— Но, Питер, почему ты отказываешься?
— Потому что я не хочу так! Потому что это мерзко, потому что я все это ненавижу — свою работу, профессию, ненавижу все, что я делаю, и все, что буду делать! И я не намерен впутывать во все это тебя! Ведь, кроме тебя, у меня ничего настоящего в жизни нет! Умоляю тебя, Кэти, не вмешивайся в мои дела!
— В какие дела?
— Не знаю!
Не разжимая его объятий, она встала. Он припал лицом к ее бедру. Она гладила его по голове и смотрела на него сверху вниз.
— Ладно, Питер, мне кажется, я все поняла. Тебе не обязательно встречаться с ним, пока ты не захочешь. Только, когда захочешь, скажи мне. Если надо, можешь меня «использовать». Я не против. От этого ничего не изменится.
Когда он поднял голову, она тихо смеялась.
— Питер, ты перетрудился. У тебя нервы немножко не в порядке. Я заварю чаю, хочешь?
— Ой, я совсем забыл. Я же сегодня не ужинал. Времени не было.
— Надо же! Кошмар какой! Сию же минуту отправляйся на кухню! Сейчас что-нибудь придумаю.
Он вышел от нее через два часа. Он шел, ощущая в себе легкость, чистоту, светясь от счастья, позабыв о своих страхах, позабыв о Тухи и Франконе.

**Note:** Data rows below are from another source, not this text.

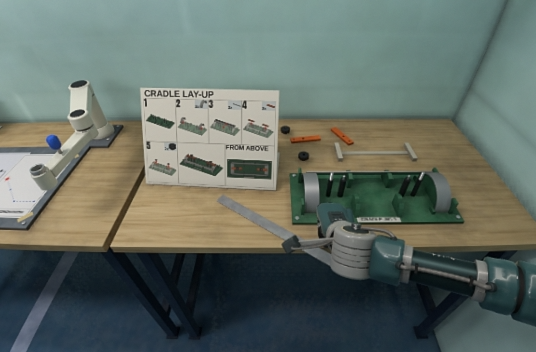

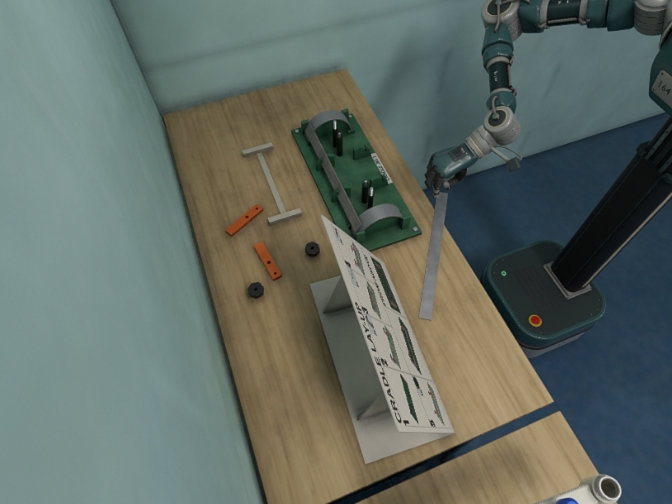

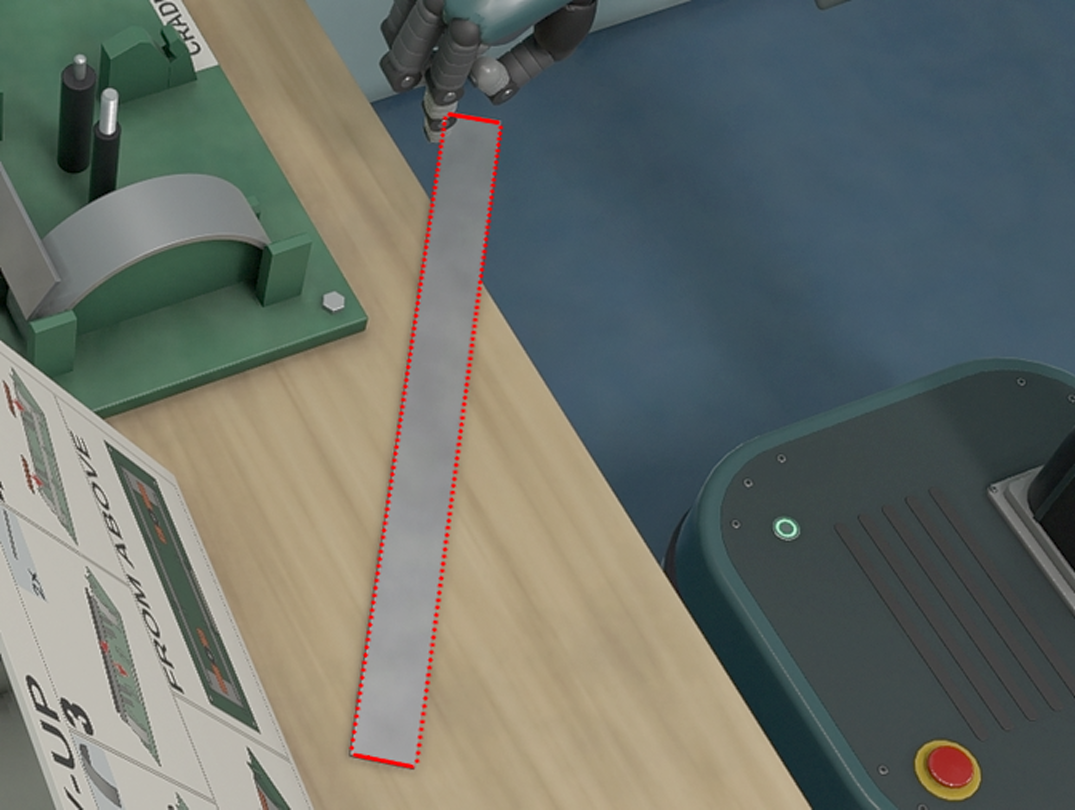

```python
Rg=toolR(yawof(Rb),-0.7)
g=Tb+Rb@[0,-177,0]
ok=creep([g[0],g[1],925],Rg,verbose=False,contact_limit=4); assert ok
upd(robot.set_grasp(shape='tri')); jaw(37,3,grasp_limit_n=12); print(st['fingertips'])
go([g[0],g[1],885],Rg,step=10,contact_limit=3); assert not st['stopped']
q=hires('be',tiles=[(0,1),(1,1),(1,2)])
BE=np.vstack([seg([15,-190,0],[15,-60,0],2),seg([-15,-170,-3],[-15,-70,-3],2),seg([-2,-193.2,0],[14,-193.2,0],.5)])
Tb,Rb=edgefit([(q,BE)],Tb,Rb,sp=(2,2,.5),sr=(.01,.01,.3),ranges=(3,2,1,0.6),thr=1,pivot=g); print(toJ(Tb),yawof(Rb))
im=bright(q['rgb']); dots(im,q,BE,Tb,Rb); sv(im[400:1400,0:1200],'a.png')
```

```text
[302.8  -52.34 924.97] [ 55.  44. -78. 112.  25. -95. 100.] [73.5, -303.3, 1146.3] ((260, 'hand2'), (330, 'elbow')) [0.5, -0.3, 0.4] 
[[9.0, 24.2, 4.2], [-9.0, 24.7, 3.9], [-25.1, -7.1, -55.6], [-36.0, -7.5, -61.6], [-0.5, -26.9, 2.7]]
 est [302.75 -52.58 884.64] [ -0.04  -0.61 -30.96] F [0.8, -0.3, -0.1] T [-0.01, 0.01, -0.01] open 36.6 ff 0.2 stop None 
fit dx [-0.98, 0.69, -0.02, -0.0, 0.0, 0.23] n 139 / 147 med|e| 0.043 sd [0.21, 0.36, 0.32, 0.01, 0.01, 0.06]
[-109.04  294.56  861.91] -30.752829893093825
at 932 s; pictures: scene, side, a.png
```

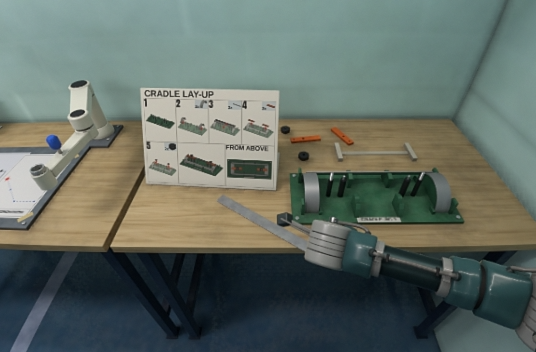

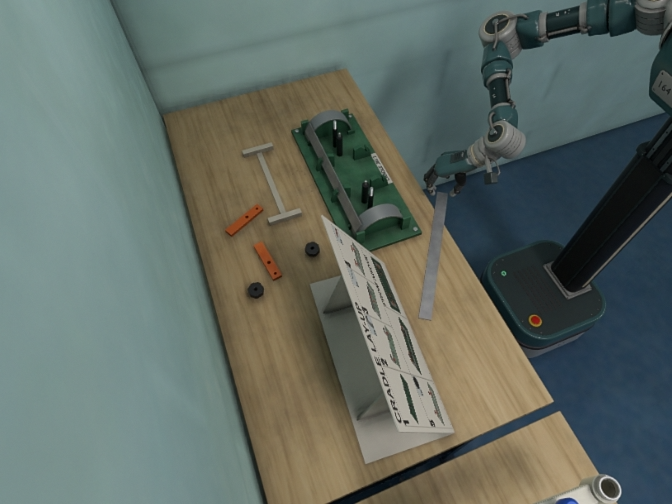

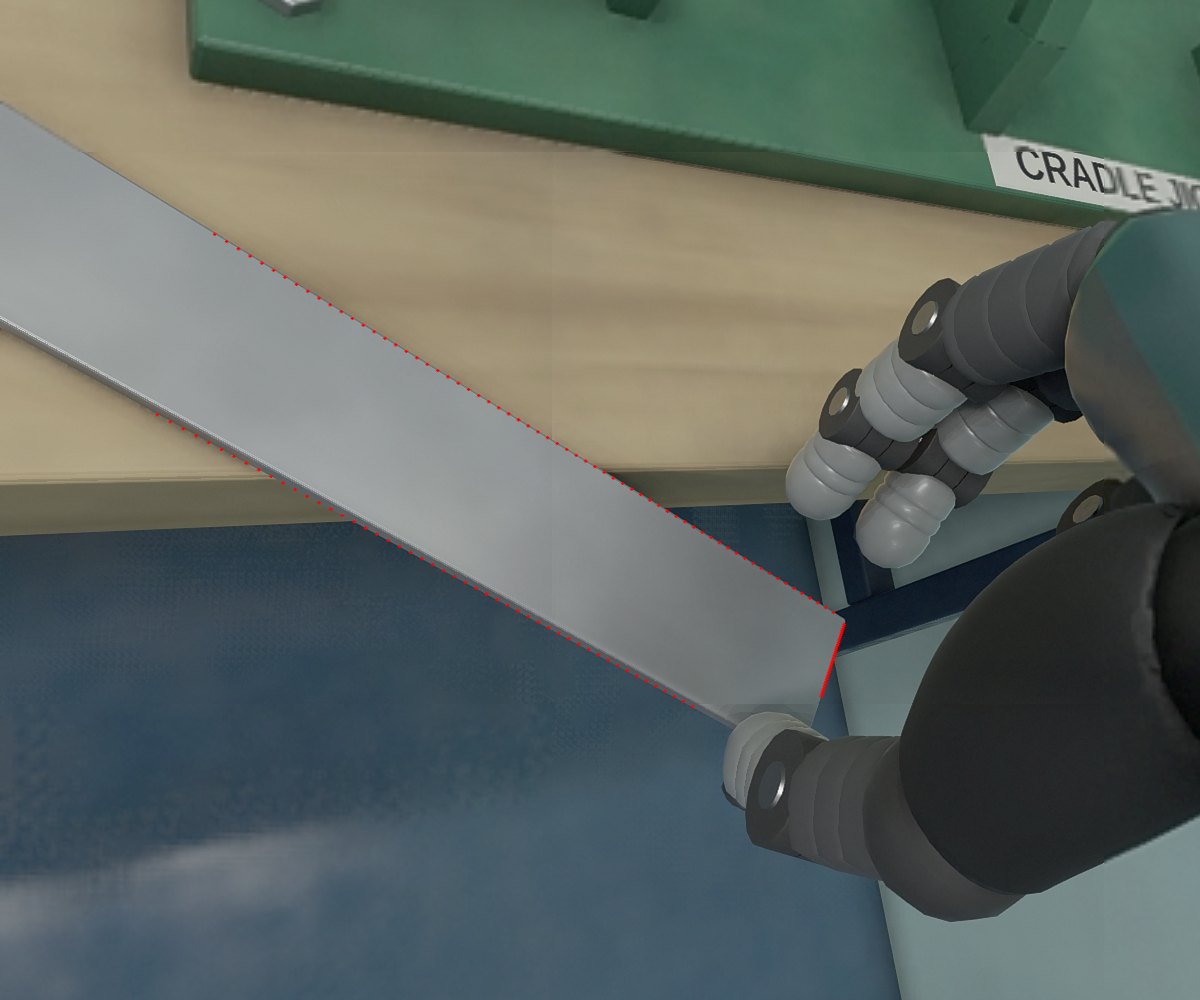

Он думал лишь о том, что пообещал ей снова прийти завтра и что до завтра осталось ждать нестерпимо долго. Когда он ушел, она еще долго стояла у дверей, положив руки на дверную ручку, хранившую след его ладони, и думала о том, что он может прийти завтра — а может и через три месяца.
— Когда закончишь, — сказал Генри Камерон, — загляни ко мне в кабинет.
— Хорошо, — сказал Рорк.
Камерон резко развернулся на каблуках и вышел из чертежной. За весь месяц он впервые обратился к Рорку с такой длинной фразой.
Каждое утро Рорк приходил в чертежную, выполнял задания и не слышал ни единого слова, никаких замечаний. Камерон обычно находил в чертежную и подолгу стоял за спиной Рорка, заглядывая ему через плечо. Создавалось впечатление, что он намеренно старается смутить Рорка, сделать так, чтобы дрогнула его рука, четко выводящая линии на бумаге. Два других чертежника запарывали работу при одной мысли, что такое жуткое видение может появиться у чих за спиной. Рорк же, похоже, вовсе не замечал этого. Он продолжал работать, неспешно и уверенно водя рукой, столь же неспешно откладывал притупившийся карандаш и брал другой. «Та-ак», — внезапно бурчал Камерон. Рорк поворачивал голову с вежливым и внимательным видом. «Да?» — спрашивал он. Камерон отворачивался, не сказав ни слова и презрительно прищурившись, словно желая показать, что не считает нужным отвечать, ;: выходил из комнаты. Рорк продолжал работу.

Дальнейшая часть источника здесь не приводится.